Benny Morris was the radical Israeli historian who forced his country to confront its role in the displacement of hundreds of thousands of Palestinians. Later he was jailed for refusing to do military service in the West Bank. But now he has changed his tune. As the cycle of violence in the Middle East intensifies, he launches a vicious attack on the 'inveterate liar' Yasser Arafat - and explains why he believes a peaceful coexistence is impossible

Thursday February 21, 2002
The Guardian

The rumour that I have undergone a brain transplant is (as far as I can remember) unfounded - or at least premature. But my thinking about the current Middle East crisis and its protagonists has in fact radically changed during the past two years. I imagine that I feel a bit like one of those western fellow travellers rudely awakened by the trundle of Russian tanks crashing through Budapest in 1956.
Back in 1993, when I began work on Righteous Victims, a revisionist history of the Zionist-Arab conflict from 1881 until the present, I was cautiously optimistic about the prospects for Middle East peace. I was never a wild optimist; and my gradual study during the mid-1990s of the pre-1948 history of Palestinian-Zionist relations brought home to me the depth and breadth of the problems and antagonisms.
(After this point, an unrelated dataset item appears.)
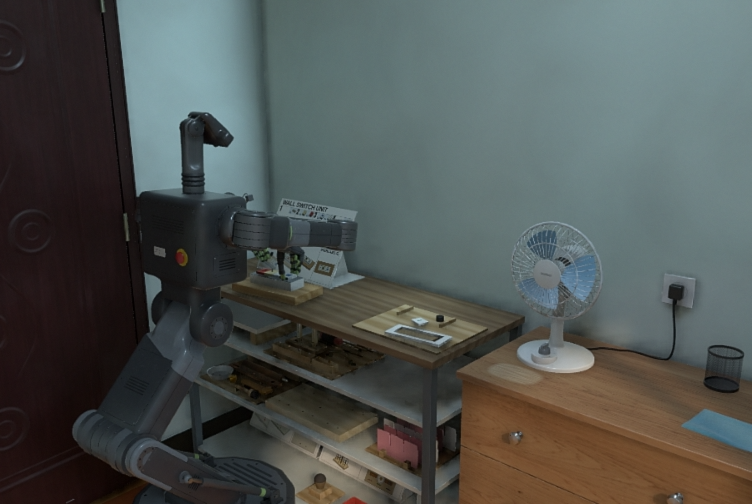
But at least the Israelis and Palestinians were talking peace; had agreed to mutual recognition; and had signed the Oslo agreement, a first step that promised gradual Israeli withdrawal from the occupied territories, the emergence of a Palestinian state, and a peace treaty between the two peoples. The Palestinians appeared to have given up their decades-old dream and objective of destroying and supplanting the Jewish state, and the Israelis had given up their dream of a 'Greater Israel', stretching from the Mediterranean to the Jordan river. And, given the centrality of Palestinian-Israeli relations in the Arab-Israeli conflict, a final, comprehensive peace settlement between Israel and all of its Arab neighbours seemed within reach.

But by the time I had completed the book, my restrained optimism had given way to grave doubts - and within a year had crumbled into a cosmic pessimism. One reason was the Syrians' rejection of the deal offered by the prime ministers Yitzhak Rabin and Shimon Peres in 1993-96 and Ehud Barak in 1999-2000, involving Israeli withdrawal from the Golan Heights in exchange for a full-fledged bilateral peace treaty. What appears to have stayed the hands of President Hafez Assad and subsequently his son and successor, Bashar Assad, was not quibbles about a few hundred yards here or there but a basic refusal to make peace with the Jewish state. What counted, in the end, was the presence, on a wall in the Assads' office, of a portrait of Saladin, the legendary 12th-century Kurdish Muslim warrior who had beaten the crusaders, to whom the Arabs often compared the Zionists. I can see the father, on his deathbed, telling his son: 'Whatever you do, don't make peace with the Jews; like the crusaders, they too will vanish.'

But my main reason, around which my pessimism gathered and crystallised, was the figure of Yasser Arafat, who has led the Palestinian national movement since the late 1960s and, by virtue of the Oslo accords, governs the cities of the West Bank (Hebron, Bethlehem, Ramallah, Nablus, Jenin, Tulkarm and Qalqilya) and their environs, and the bulk of the Gaza Strip. Arafat is the symbol of the movement, accurately reflecting his people's miseries and collective aspirations. Unfortunately, he has proven himself a worthy successor to Haj Muhammad Amin al Husseini, the mufti of Jerusalem, who led the Palestinians during the 1930s into their (abortive) rebellion against the British mandate government and during the 1940s into their (again abortive) attempt to prevent the emergence of the Jewish state in 1948, resulting in their catastrophic defeat and the creation of the Palestinian refugee problem. Husseini had been implacable and incompetent (a dangerous mix) - but also a trickster and liar. Nobody had trusted him, neither his Arab colleagues nor the British nor the Zionists. Above all, Husseini had embodied rejectionism - a rejection of any compromise with the Zionist movement. He had rejected two international proposals to partition the country into Jewish and Arab polities, by the British Peel commission in 1937 and by the UN general assembly in November 1947. In between, he spent the war years (1941-45) in Berlin, working for the Nazi foreign ministry and recruiting Bosnian Muslims for the Wehrmacht.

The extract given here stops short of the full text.